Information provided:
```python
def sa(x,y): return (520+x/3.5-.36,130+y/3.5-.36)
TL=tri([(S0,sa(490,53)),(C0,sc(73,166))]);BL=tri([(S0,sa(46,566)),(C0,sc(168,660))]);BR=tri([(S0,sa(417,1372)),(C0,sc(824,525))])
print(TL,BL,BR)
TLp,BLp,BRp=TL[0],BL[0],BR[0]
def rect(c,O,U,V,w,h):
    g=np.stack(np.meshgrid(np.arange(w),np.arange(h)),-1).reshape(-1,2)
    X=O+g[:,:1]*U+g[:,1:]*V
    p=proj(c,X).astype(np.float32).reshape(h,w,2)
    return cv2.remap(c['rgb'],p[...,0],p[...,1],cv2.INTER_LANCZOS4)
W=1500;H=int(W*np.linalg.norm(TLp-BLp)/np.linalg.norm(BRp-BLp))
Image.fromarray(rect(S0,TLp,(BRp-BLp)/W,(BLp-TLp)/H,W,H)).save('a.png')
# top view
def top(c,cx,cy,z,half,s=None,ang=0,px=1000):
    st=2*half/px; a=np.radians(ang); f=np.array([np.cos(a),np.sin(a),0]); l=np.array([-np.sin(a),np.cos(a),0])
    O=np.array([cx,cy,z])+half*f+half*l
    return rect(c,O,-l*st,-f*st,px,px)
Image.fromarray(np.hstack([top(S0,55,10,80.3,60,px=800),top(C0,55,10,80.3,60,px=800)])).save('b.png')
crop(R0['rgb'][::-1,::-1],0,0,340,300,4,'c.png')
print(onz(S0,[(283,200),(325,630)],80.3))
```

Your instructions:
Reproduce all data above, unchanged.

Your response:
```python
def sa(x,y): return (520+x/3.5-.36,130+y/3.5-.36)
TL=tri([(S0,sa(490,53)),(C0,sc(73,166))]);BL=tri([(S0,sa(46,566)),(C0,sc(168,660))]);BR=tri([(S0,sa(417,1372)),(C0,sc(824,525))])
print(TL,BL,BR)
TLp,BLp,BRp=TL[0],BL[0],BR[0]
def rect(c,O,U,V,w,h):
    g=np.stack(np.meshgrid(np.arange(w),np.arange(h)),-1).reshape(-1,2)
    X=O+g[:,:1]*U+g[:,1:]*V
    p=proj(c,X).astype(np.float32).reshape(h,w,2)
    return cv2.remap(c['rgb'],p[...,0],p[...,1],cv2.INTER_LANCZOS4)
W=1500;H=int(W*np.linalg.norm(TLp-BLp)/np.linalg.norm(BRp-BLp))
Image.fromarray(rect(S0,TLp,(BRp-BLp)/W,(BLp-TLp)/H,W,H)).save('a.png')
# top view
def top(c,cx,cy,z,half,s=None,ang=0,px=1000):
    st=2*half/px; a=np.radians(ang); f=np.array([np.cos(a),np.sin(a),0]); l=np.array([-np.sin(a),np.cos(a),0])
    O=np.array([cx,cy,z])+half*f+half*l
    return rect(c,O,-l*st,-f*st,px,px)
Image.fromarray(np.hstack([top(S0,55,10,80.3,60,px=800),top(C0,55,10,80.3,60,px=800)])).save('b.png')
crop(R0['rgb'][::-1,::-1],0,0,340,300,4,'c.png')
print(onz(S0,[(283,200),(325,630)],80.3))
```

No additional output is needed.